思い返してみると、最初の留学を控えていたころは、なるべく日本と西洋の水位を何とか等圧的にしようと心がけていたようだ。圧倒的な影響を受けたのは、吉田健一で、自分の目でものをものに帰そうとする言葉の動きと態度に打たれたものだった。本を読んでいるというよりも、そういう気にさせない言葉の紡ぎ方で言葉の向こうに連れてゆく、そんな効果を与えてくれるのである。
 今回の帰国中、久々に吉田健一の本を何気なく手にとってみた。福原麟太郎の文章の引用箇所があるのだが、この箇所に吉田健一が共鳴したという点からして彼の文章であっても構わないようなところがある。問題なのは2人に共通する態度である。

……〔福原が〕留学を終えて帰国してから二十何年か後に、再びロンドンに行ったときのことを述べた次のような一説がある。

 昔のルートを走るバスがやはりあつた。私はそれに乗つて、四分の一世紀の昔に帰らうとした。いまは夏であるが、春がはじめて訪れたころ、このバスに乗つて同じ道を行つたある日の朝のことは忘れられない。何月も、どんよりとして暗かつた空が、溶けるやうに明るくなつて暖い日光が満ちてゐた。その日光を満身にあびながら、無蓋の二階で、心持よく揺られてゆくと、車掌がとんとんとんとんと上つて来て、サンキウと尻上りに声をかけ、切符を切りにかかつたものだ。その彼も愉快さうに口笛を吹いてゐた。下に見える町通りは、早春にたがはず、いろめいて、古く枯れさびた教会にも芝生が青々と芽を出してゐた。……
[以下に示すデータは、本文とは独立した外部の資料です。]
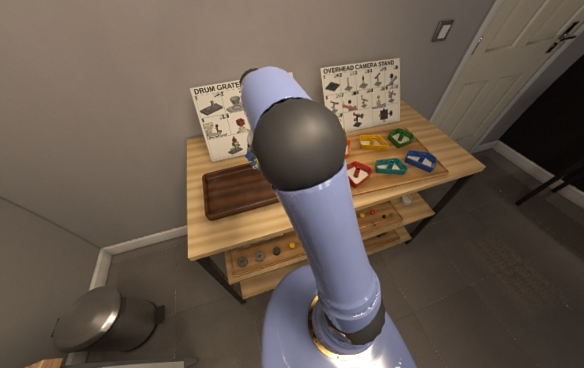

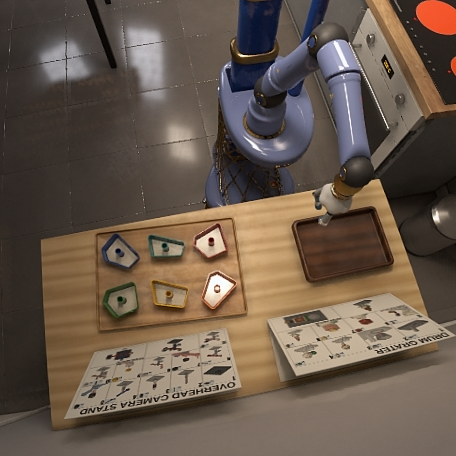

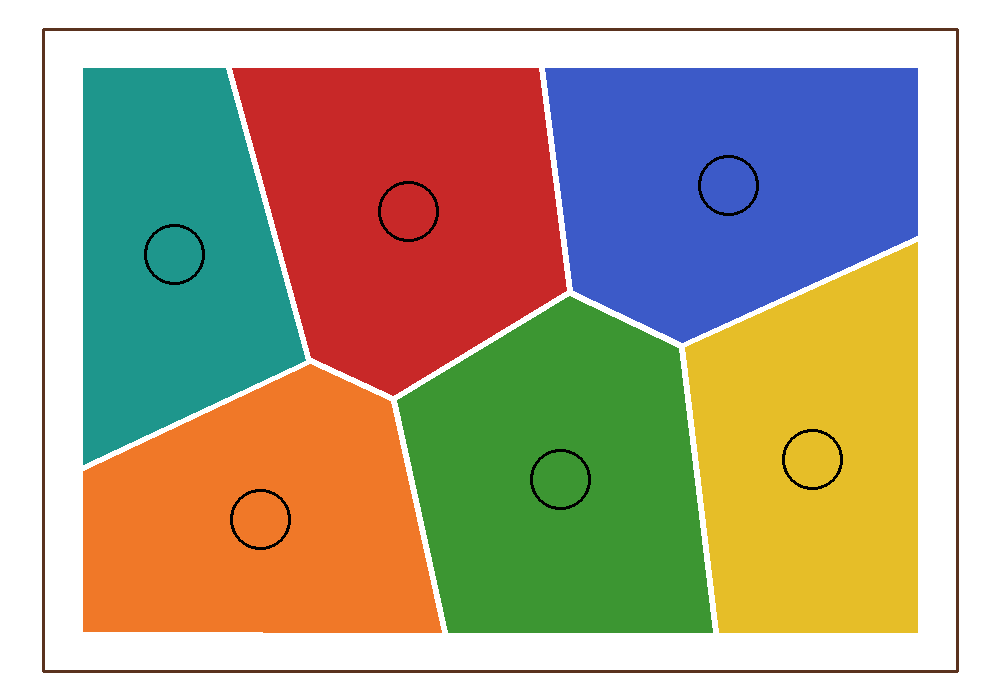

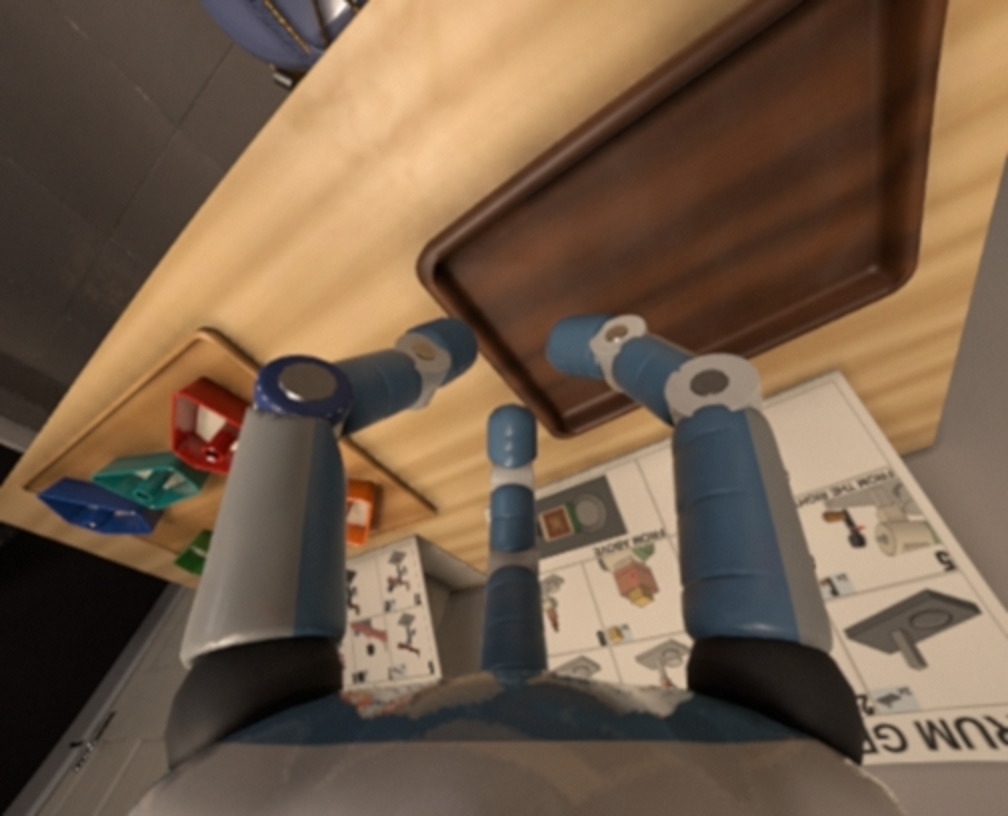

                   (福原麟太郎「この世に生きること」)
                     (吉田健一『東西文学論』より)

以前も読んだはずのこの箇所を読んで、息がすうっと入ってきて周りが明るくなった。こういう態度でものを見るのは、硬直した使命感で認識にフィルターをかけることの対極にある。ただ人間がいるとでも言いたい確かさ、何かがわかるとしてそこからしかわかりようがないような信頼感があって、結び目を拵えがちな精神がふうと緩められる。
 水位を等しくしようとすることは、「私」を図々しく押し出すことでもなければ、差異を消去することでもない。むしろ確かな差異が生まれてくるひとつの場であるだろう。観察と批判のただなかの一時的な平衡状態であって、永続が自明ではない点において極めて不安定なものだが、そこからしか確かなものは生まれて来ないし、確からしいものが一種の安定感を漸次的に獲得していくのもそこでしかありえないという点において、辛抱強く信頼を寄せるほかないようなものである。